Later this year, Chase will begin giving customers 24 hours to bring their balance current to avoid a fee and will enable customers to use their direct-deposited payroll up to two business days early.
“These changes have already provided the extra support to more than two million customers who have avoided on average $60 in fees waiting for their paycheck to hit or are just a little short in funds that day,” Jennifer Roberts, CEO of Consumer Banking at Chase,” said in the statement.
Jennifer Bombardier, director of personal banking public affairs at Citi, told CNET the money Citibank collects from overdraft fees “is among the lowest compared to our peer set.”
According to Bombardier, Citibank declines ATM or point-of-sale debit transactions when the money is not available, and processes checks from the lowest dollar amount to the highest, minimizing the impact of an overdraft.
Krishna said he suspected there are discussions about cutting overdraft fees at many banks.
“A lot of customers shift around between the bigger banks, so they try to keep up with their offering,” he said. “But if you want to innovate you need to think a few steps ahead – I think we might see even more changes coming.”
Be sure to check with your bank about any alterations to their overdraft fee policies.
Why are these banks eliminating fees?
Banks aren’t typically known for doing things out of the kindness of their heart. Krishna says the trend is likely spurred by a variety of motives, including good PR and a desire to avoid government intervention. (In 2021, both the House and Senate proposed bills to limit overdraft fees.)
There are also new products and institutions in the banking world they need to compete with.

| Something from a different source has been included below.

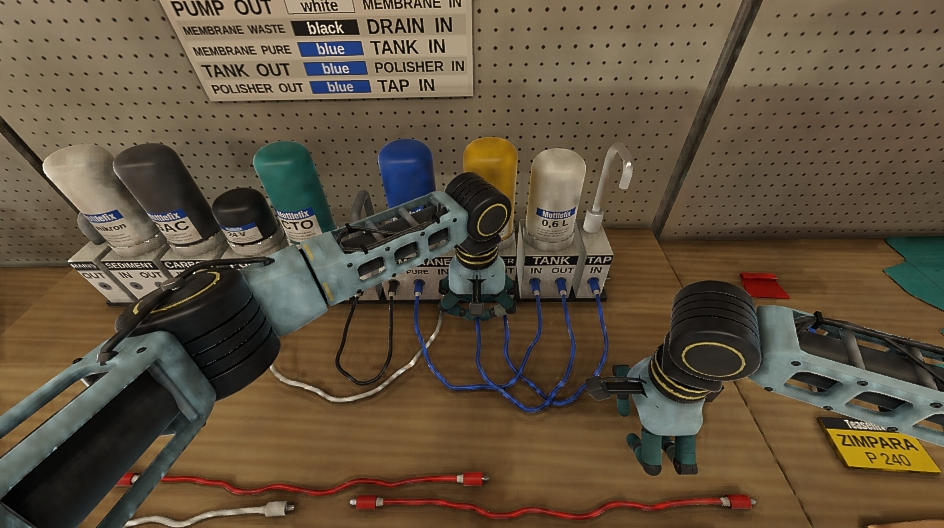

“Overdraft fees should have been improved a long time ago,” Krisnha said. “The reason they haven’t is that they’ve been able to make a profit off misfortune. But they have to get off of these predatory practices. You have new players that don’t charge these fees. But it’s like a drug — it’s hard for them.”
How can I avoid overdraft fees if my bank charges them?
Besides moving your money to one of the banks that has eliminated overdraft fees, you can always opt out of them: According to the CFPB, if you don’t agree to overdraft charges, transactions that exceed your available balance will simply be declined.
It’s not a fool-proof option, though: If you write a check that bounces and is returned by the merchant, your bank or credit union will likely still hit you with a non-sufficient funds fee.
There are other strategies to make an overdraft less likely, such as signing up for low-balance alerts. Mint offers an overdraft early warning system independent of your banking system, Krishna said.
You can also link your checking account to your savings account – so funds can transition from one to the other if needed – or link your checking account to a line of credit. You may still have to pay a fee and interest — but it’s usually less than an overdraft fee, according to the CFPB.